Ogni civiltà è viva e creante, se ha una identità dialettica. L’identità è il collante valoriale che consente di organizzarsi intorno ad assi assiologici e politici. L’identità non è un monolite, ma è tale se contempla al suo interno opposizioni, resistenze e alternative con le quali ci si raffronta. L’identità dev’essere sottoposta a una continua revisione razionale nello spazio pubblico della politica. L’Occidente ha raso al suolo, e non solo in senso metaforico, ogni identità e ogni modello etico. La liberazione da ogni “da”, è oggi nichilismo realizzato. Solo il mercato con le sue oscillazioni domina; la legge del più forte ha instaurato il più feroce degli individualismi capace di attuare solo i personali interessi economici immediati.

Tale logica trasversale ad ogni classe sociale rende l’Occidente incapace di comprendere le identità e ciò lo espone al disastro e alla sconfitta. Le azioni militari non valutano la variabile identità, ma si limitano a misurare i soli rapporti di forza quantitativi, per cui la sconfitta è sempre dietro l’angolo. L’identità dona forza plastica e dinamicità; l’Occidente mutilo dell’identità, ne ha un vero terrore-orrore e finisce per calcolare le contrapposizioni secondo paradigmi militari e di forza. Si dilegua, così, la componente motivazionale e spirituale che rende un sistema attivo.

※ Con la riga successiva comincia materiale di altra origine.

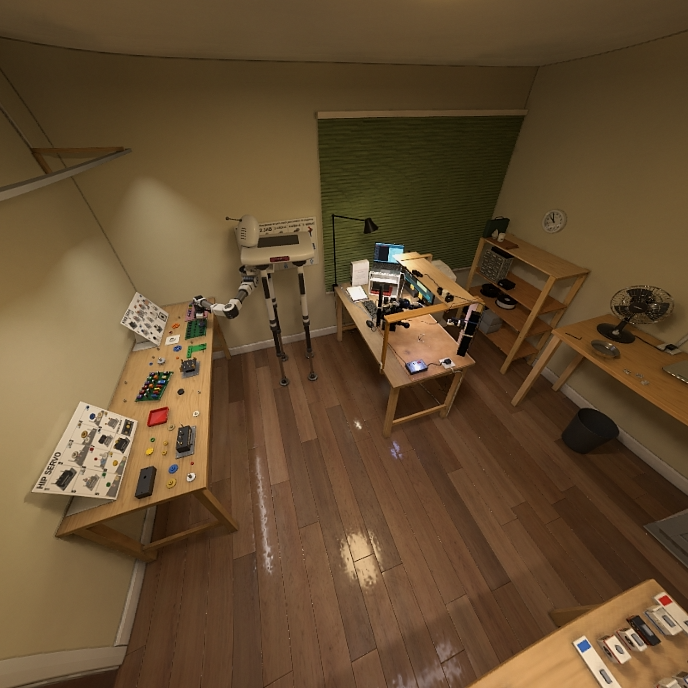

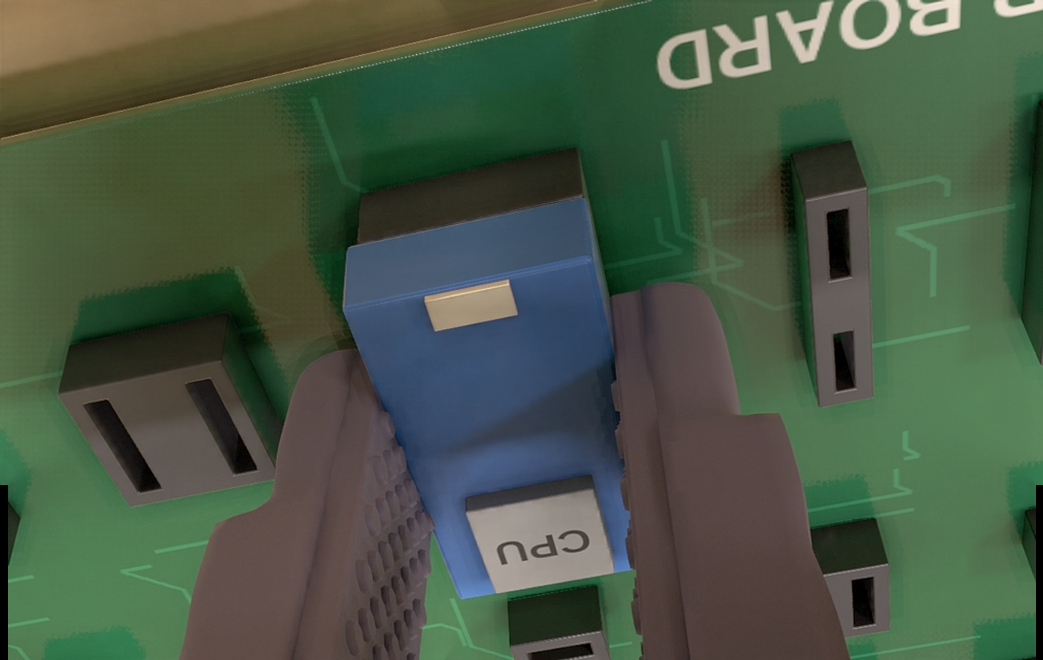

Un mondo di zombie morenti

Il declino dell’Occidente è nell’aver cannibalizzato ogni collante etico. La religione è stata identificata con le gerarchie clericali, ma essa era un modo di vivere, di pensare e di ritrovarsi intorno ad un focolare comune, il quale è stato annichilito senza costruire un fondamento comune che la sostituisse. Abbattuta la religione, vera matrice dell’Occidente, i suoi succedanei sono solo surrogati. La liberazione dalla religione e dai suoi vincoli etici non ha portato alla felicità, ma alla solitudine radicale, perché incapace di pensare e progettare:

“Come ho detto in precedenza, la religione, o meglio la sua disintegrazione, è al centro del mio modello. Il cristianesimo è stato la matrice religiosa all’origine di ogni nostra successiva credenza collettiva: in tutta Europa, la nazione o la classe; in Francia, in particolare, il socialismo radicale, il socialismo, il comunismo, il gollismo; in Gran Bretagna, il laburismo e il conservatorismo; in Germania, la socialdemocrazia, il nazismo e, ovviamente, la democrazia cristiana. Negli Stati Uniti, la religione protestante ha strutturato la vita sociale interagendo con i sentimenti razziali. In un primo tempo, tra il XVIII e il XX secolo, la disgregazione frammentaria della religione cristiana ha fatto emergere queste credenze collettive sostitutive” [1].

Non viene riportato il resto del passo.